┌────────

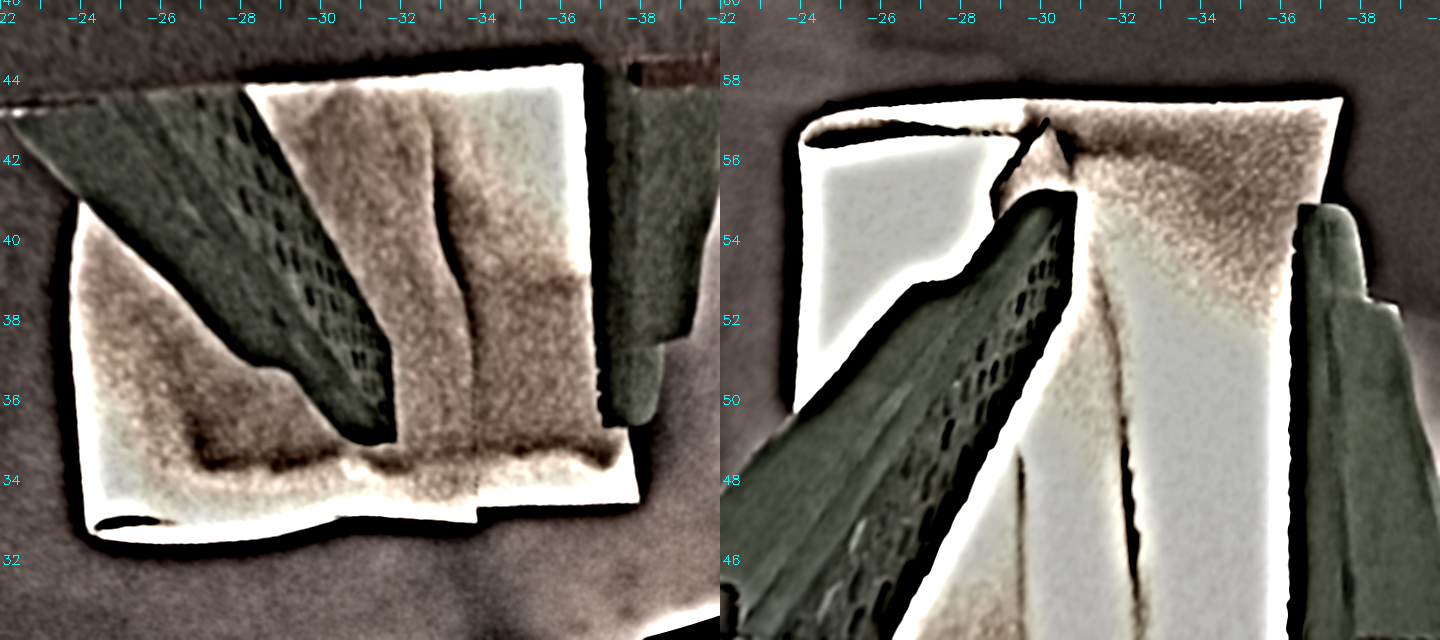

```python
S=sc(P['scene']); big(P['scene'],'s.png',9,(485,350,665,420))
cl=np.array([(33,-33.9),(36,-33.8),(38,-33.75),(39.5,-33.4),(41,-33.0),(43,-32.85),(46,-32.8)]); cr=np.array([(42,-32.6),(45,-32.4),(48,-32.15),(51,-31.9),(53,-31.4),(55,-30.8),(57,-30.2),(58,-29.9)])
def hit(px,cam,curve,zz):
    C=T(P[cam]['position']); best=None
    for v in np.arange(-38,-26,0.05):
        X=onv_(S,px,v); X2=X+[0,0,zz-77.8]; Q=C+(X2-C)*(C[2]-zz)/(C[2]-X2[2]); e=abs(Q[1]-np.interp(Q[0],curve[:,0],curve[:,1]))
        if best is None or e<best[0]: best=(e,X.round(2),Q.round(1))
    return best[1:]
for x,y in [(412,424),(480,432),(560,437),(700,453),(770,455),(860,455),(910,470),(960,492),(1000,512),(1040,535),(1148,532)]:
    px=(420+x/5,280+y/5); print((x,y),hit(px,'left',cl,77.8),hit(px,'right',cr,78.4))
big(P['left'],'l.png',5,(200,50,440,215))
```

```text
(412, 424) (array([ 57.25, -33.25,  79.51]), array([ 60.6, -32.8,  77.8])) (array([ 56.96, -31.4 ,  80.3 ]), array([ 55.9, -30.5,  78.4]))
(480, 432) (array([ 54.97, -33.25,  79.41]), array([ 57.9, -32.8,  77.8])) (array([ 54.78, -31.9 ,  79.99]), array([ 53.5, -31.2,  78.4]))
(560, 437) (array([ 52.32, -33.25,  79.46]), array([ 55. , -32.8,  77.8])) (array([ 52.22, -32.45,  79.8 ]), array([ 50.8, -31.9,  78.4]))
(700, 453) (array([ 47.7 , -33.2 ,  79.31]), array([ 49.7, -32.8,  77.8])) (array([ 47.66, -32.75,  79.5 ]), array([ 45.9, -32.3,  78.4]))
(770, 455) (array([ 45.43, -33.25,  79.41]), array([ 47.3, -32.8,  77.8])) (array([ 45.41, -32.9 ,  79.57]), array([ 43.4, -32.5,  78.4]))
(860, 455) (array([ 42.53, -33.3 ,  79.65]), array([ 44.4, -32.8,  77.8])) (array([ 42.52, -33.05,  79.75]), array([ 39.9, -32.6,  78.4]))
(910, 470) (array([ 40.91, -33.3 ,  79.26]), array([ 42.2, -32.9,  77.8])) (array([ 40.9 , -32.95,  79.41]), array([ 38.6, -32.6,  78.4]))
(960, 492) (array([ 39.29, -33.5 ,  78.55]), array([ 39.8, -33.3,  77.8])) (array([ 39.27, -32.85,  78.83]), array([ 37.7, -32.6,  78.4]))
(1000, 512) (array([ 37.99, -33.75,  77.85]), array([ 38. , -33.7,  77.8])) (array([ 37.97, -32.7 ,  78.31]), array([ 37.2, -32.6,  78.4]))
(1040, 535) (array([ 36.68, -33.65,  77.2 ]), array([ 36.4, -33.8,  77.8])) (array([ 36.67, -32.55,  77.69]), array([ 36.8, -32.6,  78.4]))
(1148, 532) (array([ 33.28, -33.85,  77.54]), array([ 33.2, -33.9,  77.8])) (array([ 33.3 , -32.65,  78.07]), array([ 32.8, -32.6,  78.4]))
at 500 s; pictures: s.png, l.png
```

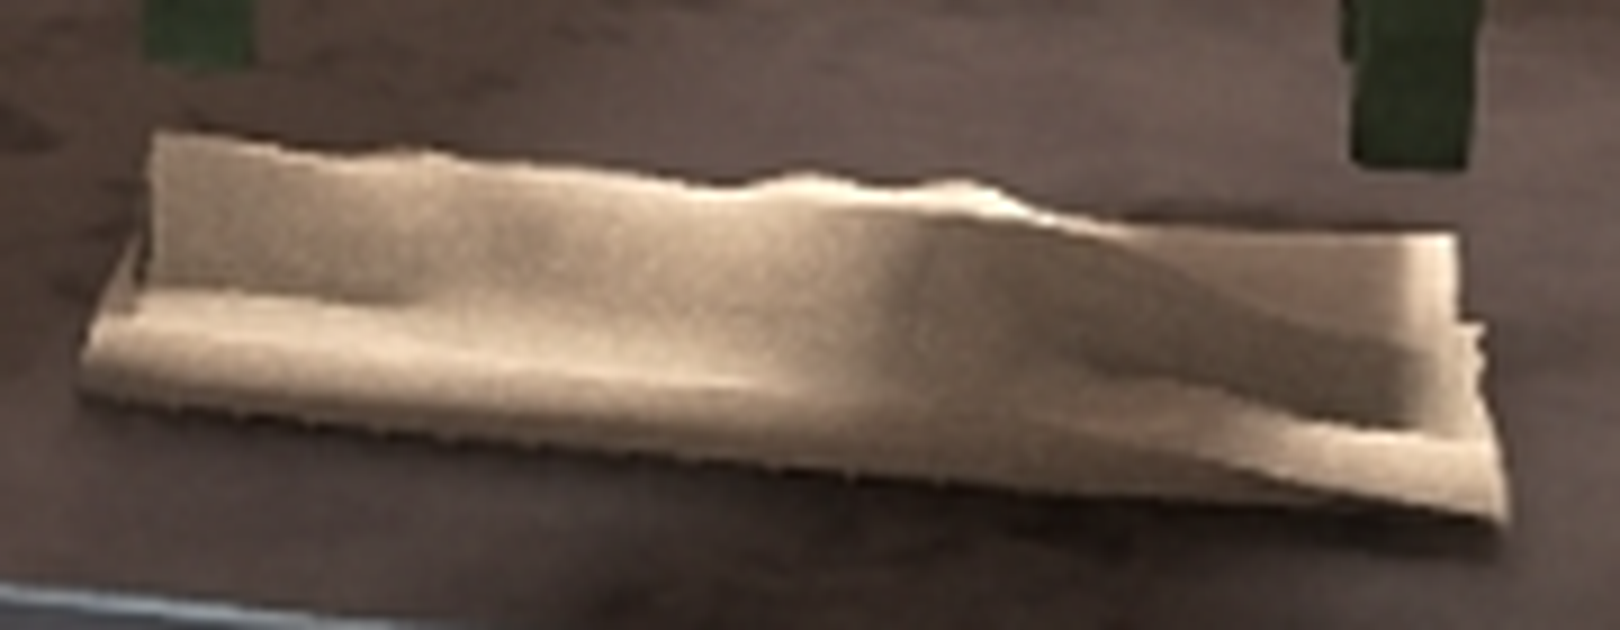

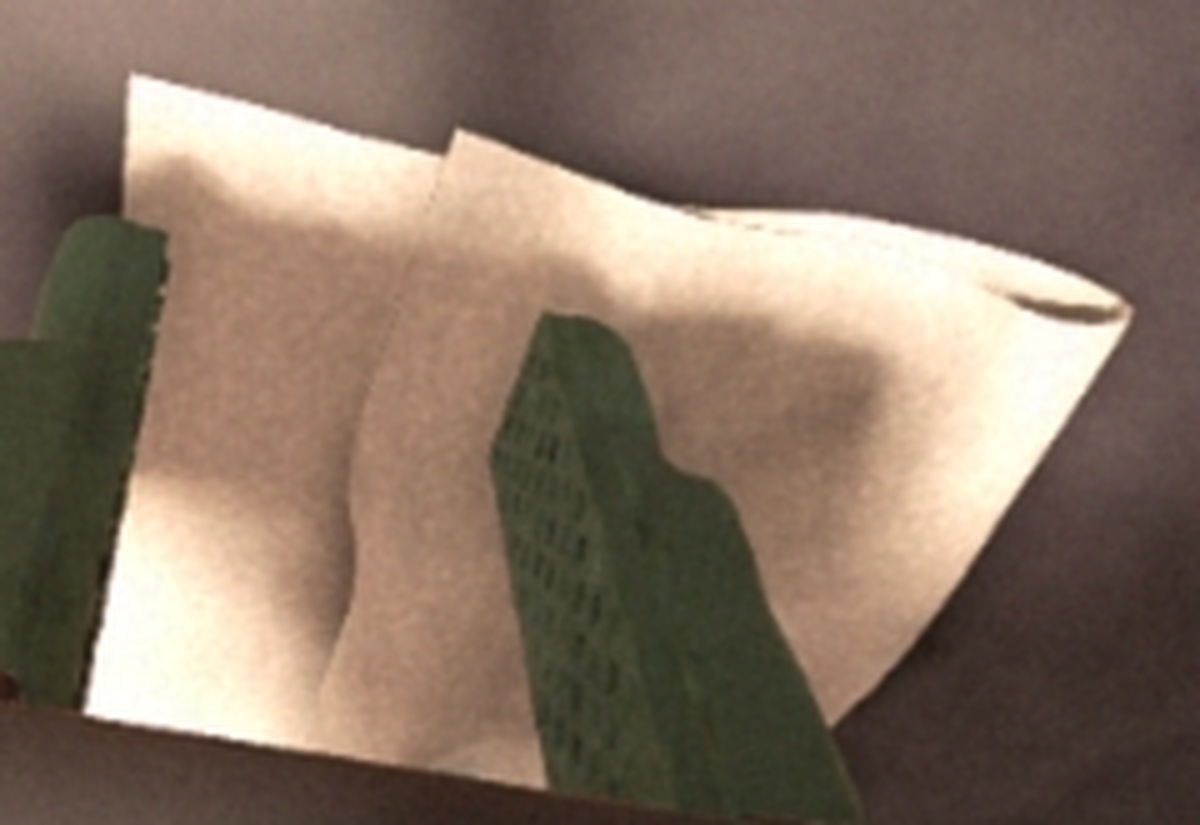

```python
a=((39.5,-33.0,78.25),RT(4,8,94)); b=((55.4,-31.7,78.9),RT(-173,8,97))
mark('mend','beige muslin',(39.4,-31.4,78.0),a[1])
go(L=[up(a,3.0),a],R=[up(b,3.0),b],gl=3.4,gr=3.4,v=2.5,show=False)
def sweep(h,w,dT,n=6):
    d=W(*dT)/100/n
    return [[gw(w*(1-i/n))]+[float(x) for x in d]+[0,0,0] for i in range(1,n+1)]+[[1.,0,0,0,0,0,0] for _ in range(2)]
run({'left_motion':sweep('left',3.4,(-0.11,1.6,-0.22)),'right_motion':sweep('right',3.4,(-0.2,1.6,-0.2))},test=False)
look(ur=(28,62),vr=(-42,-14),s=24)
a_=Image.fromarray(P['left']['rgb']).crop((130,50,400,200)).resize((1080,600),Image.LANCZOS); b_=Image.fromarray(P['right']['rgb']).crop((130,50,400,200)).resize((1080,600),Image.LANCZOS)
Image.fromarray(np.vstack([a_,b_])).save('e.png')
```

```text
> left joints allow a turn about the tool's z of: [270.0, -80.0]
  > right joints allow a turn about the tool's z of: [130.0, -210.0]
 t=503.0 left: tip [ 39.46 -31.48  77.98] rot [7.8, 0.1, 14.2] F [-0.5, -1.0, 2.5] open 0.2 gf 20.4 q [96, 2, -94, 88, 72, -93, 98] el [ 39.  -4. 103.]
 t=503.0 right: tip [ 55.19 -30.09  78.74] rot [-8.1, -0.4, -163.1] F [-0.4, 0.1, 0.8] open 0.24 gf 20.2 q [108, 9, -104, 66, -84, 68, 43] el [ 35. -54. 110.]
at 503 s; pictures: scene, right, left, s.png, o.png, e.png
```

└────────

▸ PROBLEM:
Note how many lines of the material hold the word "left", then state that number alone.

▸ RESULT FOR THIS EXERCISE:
7